Хозяйка быстро принялась за сборы к угощению. Глаза ее обежали всю хату, все уголки, будто ища кого-то, и, казалось, некоторая тревога промелькнула на ее бесстрастном лице.
Она искала глазами Марусю и теперь только заметила, что девочка незаметно исчезла во время суматохи.
V
Чудесная, темно-голубая, прозрачная, теплая ночь таинственно звездилась, когда Маруся поспешно выскользнула из хаты, проползла под кровом стелющихся по земле ветвей цветущей калины и очутилась в саду. Тут ее скрыли кудрявые яблони и густые, как сеть, черешни.
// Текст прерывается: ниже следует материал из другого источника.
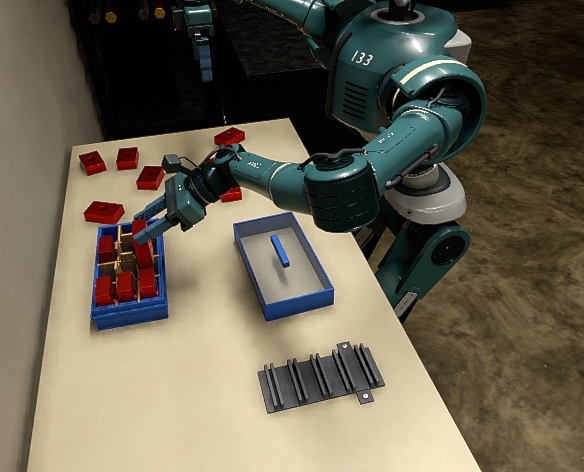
Тут она стояла, унимая биение сердца. Каждая ее жилка билась, ноги подламывались под нею, мысли роились и мешались; какие-то сверкающие образы носились перед глазами, а из глаз струились горячие слезы, исторгаемые новою, дотоле неведанною сердечною скорбью, перемешанною с какою-то восторженною надеждою.
Свежий ночной воздух привел ее в себя, наконец, и слезы приостановились, и мысли приняли строй.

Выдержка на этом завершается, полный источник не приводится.